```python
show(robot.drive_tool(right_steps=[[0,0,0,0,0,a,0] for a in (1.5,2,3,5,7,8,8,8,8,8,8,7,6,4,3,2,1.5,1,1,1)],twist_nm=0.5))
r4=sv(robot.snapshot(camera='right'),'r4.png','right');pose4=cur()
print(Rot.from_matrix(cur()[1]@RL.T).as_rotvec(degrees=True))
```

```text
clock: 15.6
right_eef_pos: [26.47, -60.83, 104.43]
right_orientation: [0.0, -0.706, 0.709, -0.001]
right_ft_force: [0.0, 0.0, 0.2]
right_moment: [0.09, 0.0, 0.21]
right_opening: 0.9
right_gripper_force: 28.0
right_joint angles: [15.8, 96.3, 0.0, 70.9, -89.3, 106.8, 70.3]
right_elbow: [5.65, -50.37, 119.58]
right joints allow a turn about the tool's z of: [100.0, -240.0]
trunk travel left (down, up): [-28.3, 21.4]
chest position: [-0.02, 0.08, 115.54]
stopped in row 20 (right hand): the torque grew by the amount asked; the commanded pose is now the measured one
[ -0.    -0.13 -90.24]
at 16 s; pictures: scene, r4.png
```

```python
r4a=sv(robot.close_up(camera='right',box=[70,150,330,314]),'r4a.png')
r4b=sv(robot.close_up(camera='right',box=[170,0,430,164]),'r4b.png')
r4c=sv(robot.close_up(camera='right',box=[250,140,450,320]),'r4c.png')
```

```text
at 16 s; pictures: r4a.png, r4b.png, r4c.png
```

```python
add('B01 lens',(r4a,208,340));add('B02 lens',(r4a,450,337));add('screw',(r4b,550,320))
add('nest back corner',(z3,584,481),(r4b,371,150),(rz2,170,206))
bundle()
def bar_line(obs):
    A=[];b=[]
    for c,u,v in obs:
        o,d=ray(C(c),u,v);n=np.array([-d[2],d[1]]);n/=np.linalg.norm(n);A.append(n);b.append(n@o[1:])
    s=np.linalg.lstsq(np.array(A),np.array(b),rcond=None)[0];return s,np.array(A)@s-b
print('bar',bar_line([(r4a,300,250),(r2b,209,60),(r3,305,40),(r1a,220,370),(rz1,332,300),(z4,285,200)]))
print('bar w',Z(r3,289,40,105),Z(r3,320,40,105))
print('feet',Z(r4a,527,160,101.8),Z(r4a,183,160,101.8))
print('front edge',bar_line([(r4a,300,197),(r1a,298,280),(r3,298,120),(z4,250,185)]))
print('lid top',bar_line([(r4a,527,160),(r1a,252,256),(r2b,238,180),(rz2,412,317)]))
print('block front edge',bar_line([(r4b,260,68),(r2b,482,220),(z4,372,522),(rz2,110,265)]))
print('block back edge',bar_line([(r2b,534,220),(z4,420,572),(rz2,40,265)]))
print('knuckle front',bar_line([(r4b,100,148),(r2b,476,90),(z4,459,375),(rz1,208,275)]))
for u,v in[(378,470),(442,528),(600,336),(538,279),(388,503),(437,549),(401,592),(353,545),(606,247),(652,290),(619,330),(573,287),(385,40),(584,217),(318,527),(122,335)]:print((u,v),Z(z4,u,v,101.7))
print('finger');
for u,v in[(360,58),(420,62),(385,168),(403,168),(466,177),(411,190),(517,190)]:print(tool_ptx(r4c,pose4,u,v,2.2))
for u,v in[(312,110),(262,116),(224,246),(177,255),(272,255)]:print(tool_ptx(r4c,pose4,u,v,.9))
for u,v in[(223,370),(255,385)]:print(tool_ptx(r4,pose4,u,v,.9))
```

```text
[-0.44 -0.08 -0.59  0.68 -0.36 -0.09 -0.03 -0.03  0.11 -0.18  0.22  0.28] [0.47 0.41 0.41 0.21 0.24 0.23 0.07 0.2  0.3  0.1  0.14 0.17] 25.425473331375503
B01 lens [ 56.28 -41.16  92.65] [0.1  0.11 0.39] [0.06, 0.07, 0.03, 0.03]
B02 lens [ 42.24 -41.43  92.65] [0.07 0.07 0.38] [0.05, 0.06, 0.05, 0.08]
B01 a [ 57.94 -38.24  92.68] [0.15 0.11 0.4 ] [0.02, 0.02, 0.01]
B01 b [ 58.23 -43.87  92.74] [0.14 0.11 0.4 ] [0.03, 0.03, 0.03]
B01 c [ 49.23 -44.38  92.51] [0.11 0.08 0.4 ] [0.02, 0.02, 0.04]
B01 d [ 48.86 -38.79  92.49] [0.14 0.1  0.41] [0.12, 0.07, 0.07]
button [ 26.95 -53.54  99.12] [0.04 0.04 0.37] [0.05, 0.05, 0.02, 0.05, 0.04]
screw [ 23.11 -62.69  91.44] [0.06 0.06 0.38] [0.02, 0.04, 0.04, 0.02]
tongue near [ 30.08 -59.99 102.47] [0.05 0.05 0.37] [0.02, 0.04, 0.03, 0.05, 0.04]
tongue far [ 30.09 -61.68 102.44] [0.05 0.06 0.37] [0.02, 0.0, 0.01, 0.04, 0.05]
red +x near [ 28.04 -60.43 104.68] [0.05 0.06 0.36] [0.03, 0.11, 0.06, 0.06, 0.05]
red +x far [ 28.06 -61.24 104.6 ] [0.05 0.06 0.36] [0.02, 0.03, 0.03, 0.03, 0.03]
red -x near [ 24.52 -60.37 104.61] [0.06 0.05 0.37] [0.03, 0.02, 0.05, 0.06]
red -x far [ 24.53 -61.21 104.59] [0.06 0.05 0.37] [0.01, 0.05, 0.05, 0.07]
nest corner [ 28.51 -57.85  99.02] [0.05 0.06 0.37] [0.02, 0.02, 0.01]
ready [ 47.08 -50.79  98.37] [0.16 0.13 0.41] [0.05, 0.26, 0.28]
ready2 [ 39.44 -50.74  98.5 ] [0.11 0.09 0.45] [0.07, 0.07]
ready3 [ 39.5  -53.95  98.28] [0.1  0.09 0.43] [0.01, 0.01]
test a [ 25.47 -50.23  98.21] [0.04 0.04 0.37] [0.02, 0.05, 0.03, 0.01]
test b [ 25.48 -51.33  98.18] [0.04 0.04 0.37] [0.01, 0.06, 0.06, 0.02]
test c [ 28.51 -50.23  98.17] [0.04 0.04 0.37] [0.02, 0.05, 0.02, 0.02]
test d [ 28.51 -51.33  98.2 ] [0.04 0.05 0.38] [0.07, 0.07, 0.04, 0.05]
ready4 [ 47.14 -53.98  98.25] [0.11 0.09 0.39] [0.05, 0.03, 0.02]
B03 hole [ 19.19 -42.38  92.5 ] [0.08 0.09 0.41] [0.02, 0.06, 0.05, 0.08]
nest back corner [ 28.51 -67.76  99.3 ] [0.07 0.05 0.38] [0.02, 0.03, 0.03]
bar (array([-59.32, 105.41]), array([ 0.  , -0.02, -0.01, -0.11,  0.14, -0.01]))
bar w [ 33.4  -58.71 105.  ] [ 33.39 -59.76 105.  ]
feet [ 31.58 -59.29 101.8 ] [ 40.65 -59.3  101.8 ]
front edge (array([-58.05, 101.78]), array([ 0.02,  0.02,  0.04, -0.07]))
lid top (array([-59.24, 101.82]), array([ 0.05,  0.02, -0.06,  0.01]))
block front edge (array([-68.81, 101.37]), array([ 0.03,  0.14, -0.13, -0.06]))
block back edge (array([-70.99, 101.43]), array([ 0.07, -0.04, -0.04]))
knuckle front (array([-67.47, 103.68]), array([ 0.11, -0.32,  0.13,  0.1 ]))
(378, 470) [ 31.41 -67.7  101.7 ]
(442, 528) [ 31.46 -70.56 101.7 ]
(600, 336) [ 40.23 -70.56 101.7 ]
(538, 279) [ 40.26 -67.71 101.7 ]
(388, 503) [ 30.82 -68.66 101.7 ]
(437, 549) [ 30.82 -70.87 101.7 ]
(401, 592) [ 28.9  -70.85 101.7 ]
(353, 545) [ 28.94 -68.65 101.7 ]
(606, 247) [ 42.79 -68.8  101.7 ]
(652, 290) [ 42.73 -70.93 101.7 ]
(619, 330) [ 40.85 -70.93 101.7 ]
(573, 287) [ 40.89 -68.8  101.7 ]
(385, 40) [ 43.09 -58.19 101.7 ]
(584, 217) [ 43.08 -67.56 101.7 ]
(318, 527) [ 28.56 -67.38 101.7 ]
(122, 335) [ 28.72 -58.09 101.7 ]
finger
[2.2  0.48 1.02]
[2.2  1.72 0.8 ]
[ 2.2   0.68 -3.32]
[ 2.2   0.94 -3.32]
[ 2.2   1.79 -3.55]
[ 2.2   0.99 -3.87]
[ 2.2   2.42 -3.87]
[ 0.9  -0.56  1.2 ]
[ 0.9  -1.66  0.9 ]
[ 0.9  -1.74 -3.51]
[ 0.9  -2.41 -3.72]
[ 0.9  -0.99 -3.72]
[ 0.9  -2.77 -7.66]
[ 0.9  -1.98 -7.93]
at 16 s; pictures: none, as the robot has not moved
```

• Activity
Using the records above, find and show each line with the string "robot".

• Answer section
show(robot.drive_tool(right_steps=[[0,0,0,0,0,a,0] for a in (1.5,2,3,5,7,8,8,8,8,8,8,7,6,4,3,2,1.5,1,1,1)],twist_nm=0.5))
r4=sv(robot.snapshot(camera='right'),'r4.png','right');pose4=cur()
r4a=sv(robot.close_up(camera='right',box=[70,150,330,314]),'r4a.png')
r4b=sv(robot.close_up(camera='right',box=[170,0,430,164]),'r4b.png')
r4c=sv(robot.close_up(camera='right',box=[250,140,450,320]),'r4c.png')
at 16 s; pictures: none, as the robot has not moved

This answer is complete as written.